BBC: Health/Wonder drugs could bankrupt NHS Saturday, November 21, 1998 Published at 16:20 GMT
Viagra: massive potential cost to the NHS
The inexorable advance of modern technology is about to pose the biggest problem the NHS has ever faced.
Scientists using the latest techniques are producing ever more effective drugs to combat a range of diseases that until now have defeated modern medicine.
However, this technology comes at a price - a price that the NHS will struggle to afford, no matter how much extra cash is pumped in by the government.
A survey published this week by the National Schizophrenia Fellowship has found that nearly half of health authorities in the UK cannot afford modern anti-psychotic drug treatments for schizophrenics.
Drugs such as clozapine, olanzapine and resperidone that can transform the lives of seriously mentally patients are blacklisted up and down the country.
Instead, thousands of patients are being given old, less effective drugs which have serious side-effects.
Health authorities are taking a tough line, but, with finite resources, they have no real choice. The NSF says a yearly course of the new drugs can cost up to £5,800 per person, compared with £100 a person for a course of the old ones.
Multiple sclerosis patients, too, have found that they cannot be prescribed Beta Interferon on the NHS, even though the drug has been clinically proven to have a dramatic effect on a potentially crippling disease.
The impotence treatment Viagra threatens to cost the NHS so much money - approximately £1bn a year - that ministers have blocked its prescription until they decide how best to meet demand. There are many more examples.
Stephen Thornton, chief executive of the NHS Confederation, which represents health authorities and trusts, said: "There are a growing number of very expensive and clinically effective drugs coming on to the market. In the last three or fours we have seen a number, and in the next few years we will see even more.
"They (health authorities) have to take some critically difficult decisions, weighing up on balance whether they invest in a drug like this, or whether they invest in other new procedures and interventions in other parts of the health service."
There appears to be no easy answer. Certainly, the drugs industry claims costs cannot be cut back.
Richard Ley, spokesman for the Association of the British Pharmaceutical Industry, said: "We have done the easy stuff, and we are left with the much more difficult and complex problems which often require very expensive new technologies."
The government has denied that rationing of care is necessary in the NHS.
But critics claim plans to make GPs responsible for local health care provision are merely an attempt by ministers to ensure that patients who are told they cannot have treatment blame their doctor, not their MP.
'Don't pass the buck'
Godfrey Horridge, a full-time negotiator for the pharmacy industry, said tough decisions about the rationing of drug treatments was inevitable and they should be the responsibility of the government.
"The government as the caretaker of the NHS should take responsibility rather than trying to pass the buck," he said.
"If the NHS cannot afford new drugs then someone has got to take responsibility for making tough decisions. Difficult decisions will have to be made, and priorities will have to be set.
"Public expectation has always run ahead of available resources, and as patients have become better educated expectations have grown. People now expect expensive treatment to be available almost on demand, but realistically those expectations will never be met."
Mr Horridge said ensuring patients received cheaper generic drugs, rather than brand names, could save a small amount of money.
However any attempt to change current regulations so that drug companies cannot market their new treatments exclusively when they first hit the market would backfire, he claimed. Profits would be hit too hard, and innovation would be stifled.
Public pressure
Dr Judy Gilley, a GP negotiator for the British Medical Association, believes the government reforms have created a mechanism by which public pressure can be brought to bear on the government to ensure that the NHS does prescribe clinically effective treatments.

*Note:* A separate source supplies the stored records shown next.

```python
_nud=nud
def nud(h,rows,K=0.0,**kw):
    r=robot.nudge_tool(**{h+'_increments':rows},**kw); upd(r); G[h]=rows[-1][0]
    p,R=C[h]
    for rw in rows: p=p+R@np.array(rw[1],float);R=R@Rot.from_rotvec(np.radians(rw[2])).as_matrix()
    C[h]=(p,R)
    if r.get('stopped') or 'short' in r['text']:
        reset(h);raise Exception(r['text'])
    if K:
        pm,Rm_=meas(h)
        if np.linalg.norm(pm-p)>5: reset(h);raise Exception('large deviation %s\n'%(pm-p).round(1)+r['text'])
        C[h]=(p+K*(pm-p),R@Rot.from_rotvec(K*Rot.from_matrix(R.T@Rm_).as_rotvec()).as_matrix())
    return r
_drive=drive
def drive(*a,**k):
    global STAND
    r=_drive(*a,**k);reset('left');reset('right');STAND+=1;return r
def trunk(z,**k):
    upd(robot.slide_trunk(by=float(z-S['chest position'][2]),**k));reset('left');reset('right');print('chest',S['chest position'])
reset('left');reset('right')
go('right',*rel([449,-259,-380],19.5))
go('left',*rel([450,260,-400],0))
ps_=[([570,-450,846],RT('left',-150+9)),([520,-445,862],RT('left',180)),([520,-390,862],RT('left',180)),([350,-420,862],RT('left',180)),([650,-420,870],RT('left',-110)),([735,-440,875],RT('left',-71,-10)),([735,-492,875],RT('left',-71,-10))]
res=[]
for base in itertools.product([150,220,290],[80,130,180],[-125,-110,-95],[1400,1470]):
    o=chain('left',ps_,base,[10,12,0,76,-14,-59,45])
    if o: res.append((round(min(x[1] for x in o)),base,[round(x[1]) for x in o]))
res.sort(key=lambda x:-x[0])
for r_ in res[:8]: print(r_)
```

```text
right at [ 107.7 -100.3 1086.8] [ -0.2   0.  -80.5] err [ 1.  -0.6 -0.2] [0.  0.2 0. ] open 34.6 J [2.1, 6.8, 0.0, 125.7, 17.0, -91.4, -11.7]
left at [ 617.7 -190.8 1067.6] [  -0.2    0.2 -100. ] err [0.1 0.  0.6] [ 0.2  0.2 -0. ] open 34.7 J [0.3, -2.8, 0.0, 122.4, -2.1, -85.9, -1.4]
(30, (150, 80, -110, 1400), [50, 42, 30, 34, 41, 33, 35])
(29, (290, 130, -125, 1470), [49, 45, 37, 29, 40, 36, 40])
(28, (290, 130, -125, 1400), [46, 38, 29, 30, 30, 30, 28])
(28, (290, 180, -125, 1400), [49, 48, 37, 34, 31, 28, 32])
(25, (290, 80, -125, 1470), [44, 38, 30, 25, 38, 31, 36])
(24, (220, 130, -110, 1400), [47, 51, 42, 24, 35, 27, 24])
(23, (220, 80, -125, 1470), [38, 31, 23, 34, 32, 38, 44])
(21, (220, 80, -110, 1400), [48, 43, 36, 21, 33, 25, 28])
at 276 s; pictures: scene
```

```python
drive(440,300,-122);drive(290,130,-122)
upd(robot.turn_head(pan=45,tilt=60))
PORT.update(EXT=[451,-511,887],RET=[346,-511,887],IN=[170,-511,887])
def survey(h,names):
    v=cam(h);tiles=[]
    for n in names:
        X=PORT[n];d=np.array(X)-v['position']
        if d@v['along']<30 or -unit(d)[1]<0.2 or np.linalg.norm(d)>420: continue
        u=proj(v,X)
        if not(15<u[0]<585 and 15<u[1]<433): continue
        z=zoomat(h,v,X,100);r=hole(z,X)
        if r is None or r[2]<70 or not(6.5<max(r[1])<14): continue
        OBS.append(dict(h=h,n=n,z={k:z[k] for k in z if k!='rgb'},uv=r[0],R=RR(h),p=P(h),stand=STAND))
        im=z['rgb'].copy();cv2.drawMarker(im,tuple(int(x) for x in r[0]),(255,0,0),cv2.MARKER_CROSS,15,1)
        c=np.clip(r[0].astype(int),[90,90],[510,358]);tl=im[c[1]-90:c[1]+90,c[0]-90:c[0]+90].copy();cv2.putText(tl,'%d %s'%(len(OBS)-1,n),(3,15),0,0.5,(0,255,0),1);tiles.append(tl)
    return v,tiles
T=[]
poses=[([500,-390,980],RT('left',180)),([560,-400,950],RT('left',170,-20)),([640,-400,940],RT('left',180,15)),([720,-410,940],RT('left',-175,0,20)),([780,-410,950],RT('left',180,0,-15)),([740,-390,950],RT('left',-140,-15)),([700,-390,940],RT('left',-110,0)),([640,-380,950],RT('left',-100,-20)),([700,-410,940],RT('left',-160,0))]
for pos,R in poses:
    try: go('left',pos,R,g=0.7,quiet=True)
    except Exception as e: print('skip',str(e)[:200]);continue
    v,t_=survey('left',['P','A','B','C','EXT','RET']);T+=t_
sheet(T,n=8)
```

Primary care groups, led by GPs, will be responsible for commissioning local health care services, but they will have to abide by guidance on suitable treatments laid down by the government's new National Institute for Clinical Excellence (NICE).
"PCGs will be able to argue that, yes, a treatment is expensive, but it has been recommended for use by NICE so it should be used," said Dr Gilley.
"Then, if there is a shortfall in the prescribing budget as a result it will be up to the PCG together with patient interest groups - which must be consulted under the government's proposed reforms - to utilise public opinion. In that way the rationing dilemma can be shared with the public."
Dr Gilley, however, is not convinced that the advent of new treatment will necessarily mean that costs rise in perpetuity.
"It may be that there are long term cost benefits from expensive new drugs," she said.
"They may reduce morbidity tremendously and may reduce the need for surgical interventions and hospital stays.
"People should not think in knee-jerk terms. New treatments don't necessarily mean more money is needed, what is needed is careful, on-going review."